ILI Jacksonville HospitalOn this week in 1847, Dorothea Dix, a crusader for the rights of America’s mentally ill, submitted a proposal to the Illinois General Assembly to build the state’s first mental hospital.

Dix arrived in Illinois as a radical reformer who wanted to overhaul the way in which America treated its mentally ill citizens.

At the time, people with mental disorders were treated more like prisoners than patients, considered incurable and fit only to be locked away.

Dix believed that with healthier conditions, proper treatment and dedicated care, the mentally ill could be cured. She had been touring the states arguing that people who suffered from maladies of the mind could reenter society as productive members.

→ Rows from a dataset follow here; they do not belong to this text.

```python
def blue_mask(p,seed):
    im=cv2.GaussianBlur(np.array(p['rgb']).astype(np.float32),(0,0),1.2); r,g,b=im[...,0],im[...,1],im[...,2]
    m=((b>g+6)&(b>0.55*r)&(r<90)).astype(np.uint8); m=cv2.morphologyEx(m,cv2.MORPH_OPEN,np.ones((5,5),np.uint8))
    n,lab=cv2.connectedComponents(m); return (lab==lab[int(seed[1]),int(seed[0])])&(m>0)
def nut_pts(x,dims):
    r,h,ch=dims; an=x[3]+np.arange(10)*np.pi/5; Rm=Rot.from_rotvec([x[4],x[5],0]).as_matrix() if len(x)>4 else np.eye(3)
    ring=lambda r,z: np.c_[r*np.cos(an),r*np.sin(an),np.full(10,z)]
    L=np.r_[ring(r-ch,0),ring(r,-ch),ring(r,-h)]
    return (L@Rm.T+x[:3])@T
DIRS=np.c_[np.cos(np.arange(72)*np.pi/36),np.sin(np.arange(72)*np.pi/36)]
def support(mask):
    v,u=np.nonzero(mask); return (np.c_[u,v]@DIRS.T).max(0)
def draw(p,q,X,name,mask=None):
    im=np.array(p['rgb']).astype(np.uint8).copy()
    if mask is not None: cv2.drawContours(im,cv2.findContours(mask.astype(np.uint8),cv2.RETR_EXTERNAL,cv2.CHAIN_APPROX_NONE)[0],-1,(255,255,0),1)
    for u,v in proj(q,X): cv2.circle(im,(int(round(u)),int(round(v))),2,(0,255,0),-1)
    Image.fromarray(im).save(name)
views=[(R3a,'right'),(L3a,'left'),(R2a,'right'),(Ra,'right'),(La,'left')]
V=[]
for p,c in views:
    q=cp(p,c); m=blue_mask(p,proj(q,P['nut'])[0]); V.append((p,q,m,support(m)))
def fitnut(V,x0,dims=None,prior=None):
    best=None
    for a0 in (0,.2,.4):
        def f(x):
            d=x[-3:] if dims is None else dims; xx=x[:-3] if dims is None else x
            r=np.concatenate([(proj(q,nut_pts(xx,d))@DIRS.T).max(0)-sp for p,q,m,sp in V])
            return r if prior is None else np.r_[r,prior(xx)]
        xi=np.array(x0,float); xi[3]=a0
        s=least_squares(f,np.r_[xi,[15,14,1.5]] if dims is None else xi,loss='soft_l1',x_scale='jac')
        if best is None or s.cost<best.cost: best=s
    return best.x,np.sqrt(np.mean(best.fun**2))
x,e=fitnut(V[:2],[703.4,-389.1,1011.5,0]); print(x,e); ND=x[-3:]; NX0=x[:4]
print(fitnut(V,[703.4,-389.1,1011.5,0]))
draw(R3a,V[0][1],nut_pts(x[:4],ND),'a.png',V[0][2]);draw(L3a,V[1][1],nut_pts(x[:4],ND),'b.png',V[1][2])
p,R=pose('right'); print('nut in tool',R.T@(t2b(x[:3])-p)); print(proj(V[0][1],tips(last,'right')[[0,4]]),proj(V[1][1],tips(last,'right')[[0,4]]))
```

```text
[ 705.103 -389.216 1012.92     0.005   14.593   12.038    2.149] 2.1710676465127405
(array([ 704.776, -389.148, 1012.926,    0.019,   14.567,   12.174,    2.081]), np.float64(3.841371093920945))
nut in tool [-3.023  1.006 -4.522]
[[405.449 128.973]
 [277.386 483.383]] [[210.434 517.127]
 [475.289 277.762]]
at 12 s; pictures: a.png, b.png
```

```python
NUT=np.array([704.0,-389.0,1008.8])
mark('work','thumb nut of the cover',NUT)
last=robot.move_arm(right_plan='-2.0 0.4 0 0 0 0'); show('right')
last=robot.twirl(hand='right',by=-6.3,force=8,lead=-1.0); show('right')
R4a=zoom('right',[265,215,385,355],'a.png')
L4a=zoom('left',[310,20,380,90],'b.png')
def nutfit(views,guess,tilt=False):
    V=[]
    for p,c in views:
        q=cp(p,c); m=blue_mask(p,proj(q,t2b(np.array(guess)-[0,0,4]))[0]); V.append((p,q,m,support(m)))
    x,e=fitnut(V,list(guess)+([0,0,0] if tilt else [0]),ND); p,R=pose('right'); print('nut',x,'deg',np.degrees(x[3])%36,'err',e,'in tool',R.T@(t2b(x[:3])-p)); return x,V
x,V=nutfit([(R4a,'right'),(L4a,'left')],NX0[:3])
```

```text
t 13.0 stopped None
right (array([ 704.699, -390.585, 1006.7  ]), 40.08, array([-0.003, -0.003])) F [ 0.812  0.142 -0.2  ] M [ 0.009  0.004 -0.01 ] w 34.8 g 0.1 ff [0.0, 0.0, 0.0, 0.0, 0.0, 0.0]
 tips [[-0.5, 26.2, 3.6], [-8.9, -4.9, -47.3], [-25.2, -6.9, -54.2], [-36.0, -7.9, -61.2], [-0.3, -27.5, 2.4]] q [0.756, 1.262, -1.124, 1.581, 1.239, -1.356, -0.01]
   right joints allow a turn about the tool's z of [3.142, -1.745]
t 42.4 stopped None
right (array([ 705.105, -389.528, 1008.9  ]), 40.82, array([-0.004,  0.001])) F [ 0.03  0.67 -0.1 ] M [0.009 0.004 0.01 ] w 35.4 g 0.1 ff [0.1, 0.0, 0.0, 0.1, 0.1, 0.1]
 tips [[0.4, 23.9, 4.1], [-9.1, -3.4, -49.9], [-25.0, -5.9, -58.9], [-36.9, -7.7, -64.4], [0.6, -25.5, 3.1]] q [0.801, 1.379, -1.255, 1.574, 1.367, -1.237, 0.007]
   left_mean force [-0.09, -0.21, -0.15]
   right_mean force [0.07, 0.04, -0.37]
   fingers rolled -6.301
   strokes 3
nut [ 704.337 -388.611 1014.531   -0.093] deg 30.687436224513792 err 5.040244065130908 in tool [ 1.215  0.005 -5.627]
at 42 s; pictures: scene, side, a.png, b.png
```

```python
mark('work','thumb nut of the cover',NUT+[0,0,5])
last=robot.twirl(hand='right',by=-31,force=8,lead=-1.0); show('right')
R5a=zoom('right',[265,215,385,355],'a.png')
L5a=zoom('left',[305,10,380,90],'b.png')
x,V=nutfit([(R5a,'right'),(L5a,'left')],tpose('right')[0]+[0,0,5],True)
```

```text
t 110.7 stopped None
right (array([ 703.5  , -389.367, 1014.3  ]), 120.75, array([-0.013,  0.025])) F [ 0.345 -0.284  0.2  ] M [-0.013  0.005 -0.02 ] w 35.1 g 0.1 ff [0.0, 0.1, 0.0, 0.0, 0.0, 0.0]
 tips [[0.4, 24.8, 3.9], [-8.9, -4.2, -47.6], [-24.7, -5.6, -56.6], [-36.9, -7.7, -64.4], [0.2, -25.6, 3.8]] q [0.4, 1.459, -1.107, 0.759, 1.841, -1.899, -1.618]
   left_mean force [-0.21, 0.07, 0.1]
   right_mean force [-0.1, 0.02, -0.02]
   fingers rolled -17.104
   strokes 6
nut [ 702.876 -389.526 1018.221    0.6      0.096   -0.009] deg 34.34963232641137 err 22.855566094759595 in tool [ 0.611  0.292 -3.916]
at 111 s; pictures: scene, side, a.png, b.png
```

Jacksonville in Morgan County was determined to be a perfect site for the new hospital because of its central location and the fact that precedent for a state institution in the city had been set by the establishment of the State Asylum for the Deaf and Dumb in 1846 and the planned opening of the Institution for the Education of the Blind in 1848.

On March 1, 1847, the General Assembly approved the project and set aside funding for the establishment of the institution in Jacksonville, to be known as the Illinois State Hospital for the Insane.

Construction of the hospital began in 1848, and the first patients began arriving in 1851. The original building was built to hold 250 patients, but its popularity quickly led to people being turned away. To house additional patients and prevent overcrowding, the state approved funding for two more mental hospitals in 1869.

The hospital became known as a national leader in care for the mentally ill and from the 1940s through the 1970s served as a national training center for psychiatric nurses.

Known in its final years as the Jacksonville Developmental Center, the hospital remained in operation until 2012.